2.8.4 Penanganan Biologis
Intervensi biologis yang sempat banyak diberikan dua generasi yang lalu adalah
dengan melakukan kastrasi atau pengangkatan testis. Baru-baru ini, penanganan
biologis yang dilakukan melibatkan obat-obatan. Beberapa obat yang digunakan
adalah medroxyprogesterone acetate (MPA) dan cyptoterone acetate. Kedua obat
tersebut dapat menurunkan tingkat testosteron pada laki-laki dan untuk menghambat
rangsangan seksual.
BAB III
TINJAUAN KEPERAWATAN

Berdasarkan hasil diskusi kelompok untuk kasus eksibisionisme didapatkan beberapa prinsip-
prinsip etika keperawatan, antara lain:
3.1 Otonomi, dimana bahwa individu mampu berpikir logis dan mampu membuat keputusan
sendiri, tetapi dalam kasus ini kita sebagai perawat harus menghargai keputusan yang telah
diambil oleh klien dan kita juga dapat memberitahu dengan sopan bahwa tindakan tersebut
kurang tepat dilakukan pada orang lain dan di depan umum.

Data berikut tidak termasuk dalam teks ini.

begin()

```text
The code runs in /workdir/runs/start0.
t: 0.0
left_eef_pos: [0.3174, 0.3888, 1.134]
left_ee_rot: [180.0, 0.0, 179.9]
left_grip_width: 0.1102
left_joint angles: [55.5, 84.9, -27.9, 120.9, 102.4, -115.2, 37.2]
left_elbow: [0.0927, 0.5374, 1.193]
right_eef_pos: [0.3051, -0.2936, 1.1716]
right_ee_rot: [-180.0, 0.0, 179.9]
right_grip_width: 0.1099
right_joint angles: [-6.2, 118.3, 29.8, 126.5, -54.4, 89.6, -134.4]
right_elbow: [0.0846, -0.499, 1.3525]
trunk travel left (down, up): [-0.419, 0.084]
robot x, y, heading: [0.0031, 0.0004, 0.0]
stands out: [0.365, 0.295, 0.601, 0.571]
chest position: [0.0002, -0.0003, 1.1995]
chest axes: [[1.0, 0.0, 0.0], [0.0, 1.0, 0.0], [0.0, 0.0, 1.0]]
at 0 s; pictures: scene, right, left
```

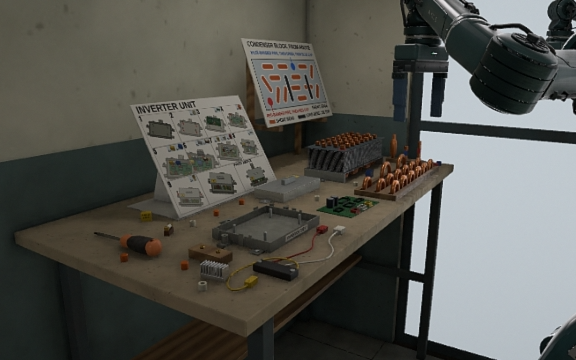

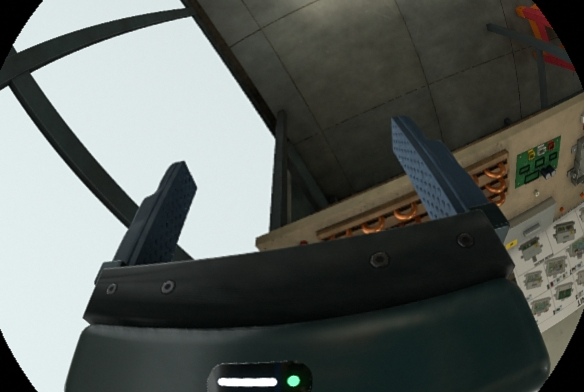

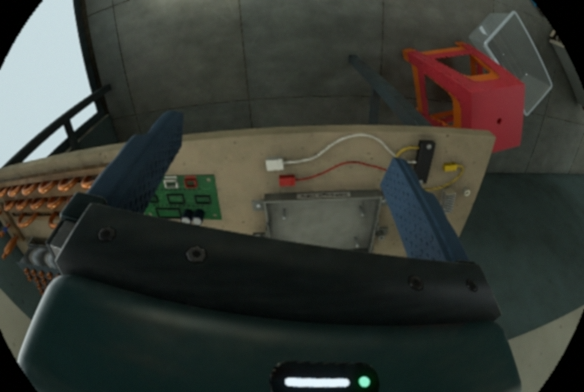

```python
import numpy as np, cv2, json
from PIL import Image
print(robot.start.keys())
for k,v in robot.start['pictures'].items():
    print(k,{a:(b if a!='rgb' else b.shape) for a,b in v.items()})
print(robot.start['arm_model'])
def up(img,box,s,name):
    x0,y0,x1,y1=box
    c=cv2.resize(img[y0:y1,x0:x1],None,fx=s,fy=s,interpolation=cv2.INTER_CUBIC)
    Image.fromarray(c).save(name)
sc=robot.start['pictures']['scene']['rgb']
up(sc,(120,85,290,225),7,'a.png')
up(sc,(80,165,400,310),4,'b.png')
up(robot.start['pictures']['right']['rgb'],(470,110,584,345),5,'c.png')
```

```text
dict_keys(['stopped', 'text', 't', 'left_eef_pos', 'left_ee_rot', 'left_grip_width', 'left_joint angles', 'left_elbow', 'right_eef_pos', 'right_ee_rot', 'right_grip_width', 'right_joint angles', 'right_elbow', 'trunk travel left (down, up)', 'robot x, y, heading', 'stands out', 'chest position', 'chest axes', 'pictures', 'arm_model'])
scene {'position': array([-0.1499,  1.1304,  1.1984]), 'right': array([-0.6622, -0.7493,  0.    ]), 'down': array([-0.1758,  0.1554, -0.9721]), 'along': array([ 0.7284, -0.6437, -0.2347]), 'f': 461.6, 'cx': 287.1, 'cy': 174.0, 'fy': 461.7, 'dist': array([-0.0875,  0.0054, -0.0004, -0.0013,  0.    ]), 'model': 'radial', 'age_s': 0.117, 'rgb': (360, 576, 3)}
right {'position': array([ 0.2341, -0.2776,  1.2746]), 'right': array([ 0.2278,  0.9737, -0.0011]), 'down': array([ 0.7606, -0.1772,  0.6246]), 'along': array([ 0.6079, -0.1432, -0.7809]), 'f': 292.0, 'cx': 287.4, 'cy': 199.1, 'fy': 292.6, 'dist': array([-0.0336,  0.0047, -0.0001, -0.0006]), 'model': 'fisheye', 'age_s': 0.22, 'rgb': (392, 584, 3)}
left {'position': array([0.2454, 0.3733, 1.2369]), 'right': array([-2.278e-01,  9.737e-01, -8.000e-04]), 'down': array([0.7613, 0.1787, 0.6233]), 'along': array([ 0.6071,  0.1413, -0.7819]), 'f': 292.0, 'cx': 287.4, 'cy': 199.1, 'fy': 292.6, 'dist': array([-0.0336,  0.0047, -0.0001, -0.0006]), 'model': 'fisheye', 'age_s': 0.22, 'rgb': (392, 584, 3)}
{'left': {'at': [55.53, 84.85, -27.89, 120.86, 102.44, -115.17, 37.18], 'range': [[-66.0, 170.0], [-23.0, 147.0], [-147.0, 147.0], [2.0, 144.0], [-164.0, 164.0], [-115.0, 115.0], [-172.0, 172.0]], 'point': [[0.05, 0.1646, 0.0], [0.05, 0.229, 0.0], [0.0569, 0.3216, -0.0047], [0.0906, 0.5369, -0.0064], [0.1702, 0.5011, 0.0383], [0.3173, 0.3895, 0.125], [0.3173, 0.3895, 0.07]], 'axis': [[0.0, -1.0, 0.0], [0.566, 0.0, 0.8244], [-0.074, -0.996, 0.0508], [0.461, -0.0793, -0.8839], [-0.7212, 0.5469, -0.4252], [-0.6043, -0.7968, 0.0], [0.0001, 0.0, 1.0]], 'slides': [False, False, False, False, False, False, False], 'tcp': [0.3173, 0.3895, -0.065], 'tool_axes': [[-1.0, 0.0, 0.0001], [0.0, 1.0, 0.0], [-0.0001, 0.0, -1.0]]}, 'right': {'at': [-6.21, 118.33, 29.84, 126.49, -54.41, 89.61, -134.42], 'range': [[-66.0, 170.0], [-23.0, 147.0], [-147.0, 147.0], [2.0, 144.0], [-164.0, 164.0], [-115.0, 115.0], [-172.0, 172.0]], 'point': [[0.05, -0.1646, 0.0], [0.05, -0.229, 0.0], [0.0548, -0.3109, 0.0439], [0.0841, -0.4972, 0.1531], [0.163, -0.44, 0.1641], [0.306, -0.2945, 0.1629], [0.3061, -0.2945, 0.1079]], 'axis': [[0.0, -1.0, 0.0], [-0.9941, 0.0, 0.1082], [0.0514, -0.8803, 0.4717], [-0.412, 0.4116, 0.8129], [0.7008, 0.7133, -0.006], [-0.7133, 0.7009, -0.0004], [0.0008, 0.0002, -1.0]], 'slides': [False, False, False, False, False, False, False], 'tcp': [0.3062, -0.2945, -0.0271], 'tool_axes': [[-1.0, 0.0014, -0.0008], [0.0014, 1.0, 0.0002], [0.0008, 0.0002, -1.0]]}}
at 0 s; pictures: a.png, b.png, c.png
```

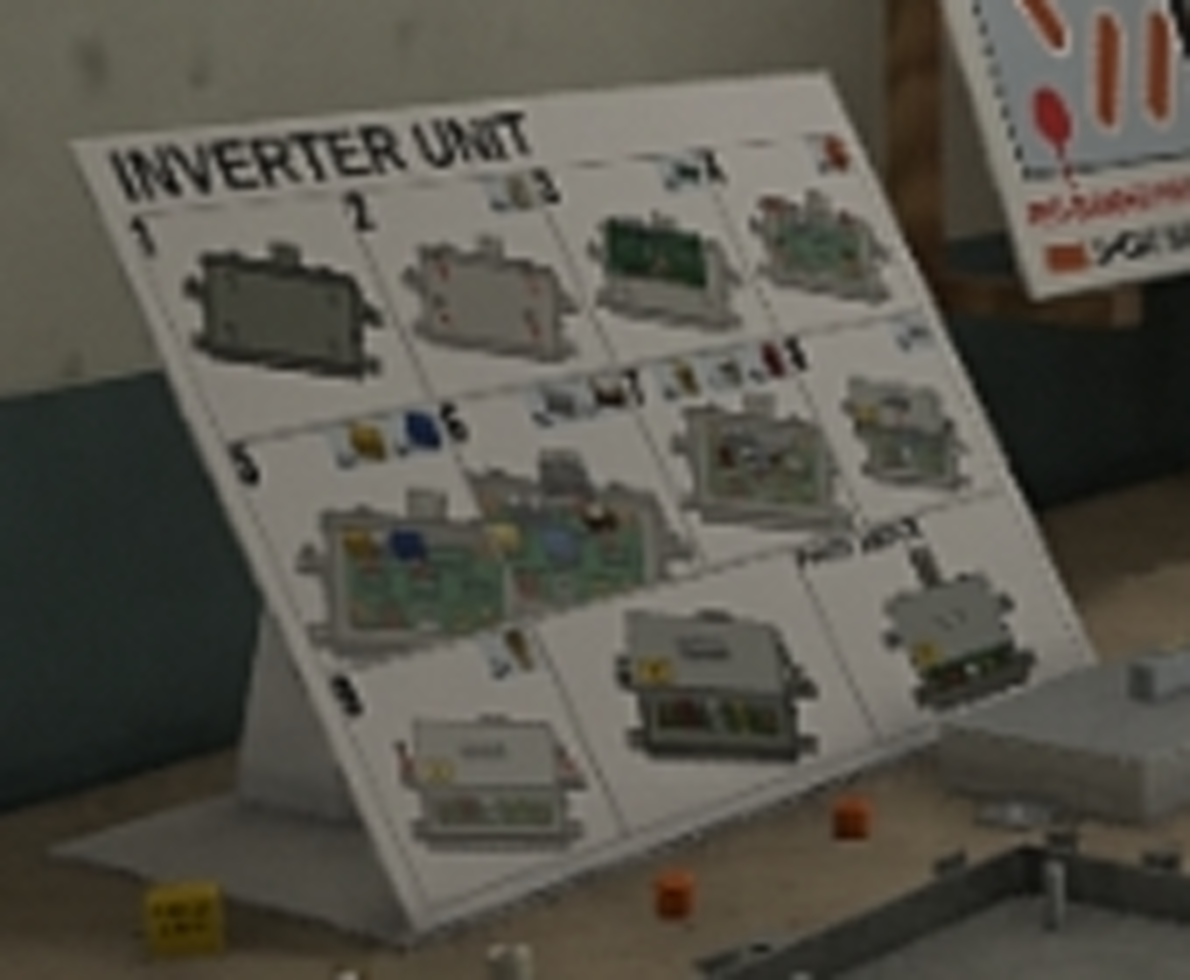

Jika kita melihat klien yang
seperti ini sikap kita biasa saja seperti tidak terjadi sesuatu, jik kita berani maka pelototi saja
klien tersebut dan jika memungkinkan untuk berpindah posisi maka lebih baik berpindah
posisi.

3.2 Beneficence (berbuat baik), dimana kita sebagai perawat harus tetap berbuat baik dalam
menangani kasus seperti ini dan kita juga dapat menyarankan kepada klien tindakan terapi
yang dapat dilakukan oleh klien untuk mengatasi masalahnya ini agar klien dapat kembali
seperti semula atau awal yang belum memiliki gangguan prilaku seksual.

3.3 Justice (keadilan), dimana kita sebagai perawat harus tetap berprilaku adil dalam melakukan
tindakan keperawatan pada klien yang memiliki gangguan seperti ini dan tidak boleh
memilih-milih karena klien memiliki gangguan prilaku seperti ini, seharusnya kita sebagai
perawat harus berusaha lebih dalam mengatasi kasus seperti ini karena jika klien tersebut
dapat normal kembali atau tidak memiliki gangguan prilaku seksual, maka kita telah
menolong klien tersebut.

3.4 Non-maleficence (tidak merugikan), dimana kita sebagai perawat tidak boleh berprilaku atau
bersikap kasar kepada klien, seperti memukul klien saat klien menunjukkan alat kelaminnya
di depan kita. Tetapi, kita harus memberitahukan bahwa tindakan tersebut kurang tepat jika
dilakukan ke orang lain, jika memang klien ingin melakukan tindakan tersebut maka lebih
baik melakukan di depan suami atau istrinya saja.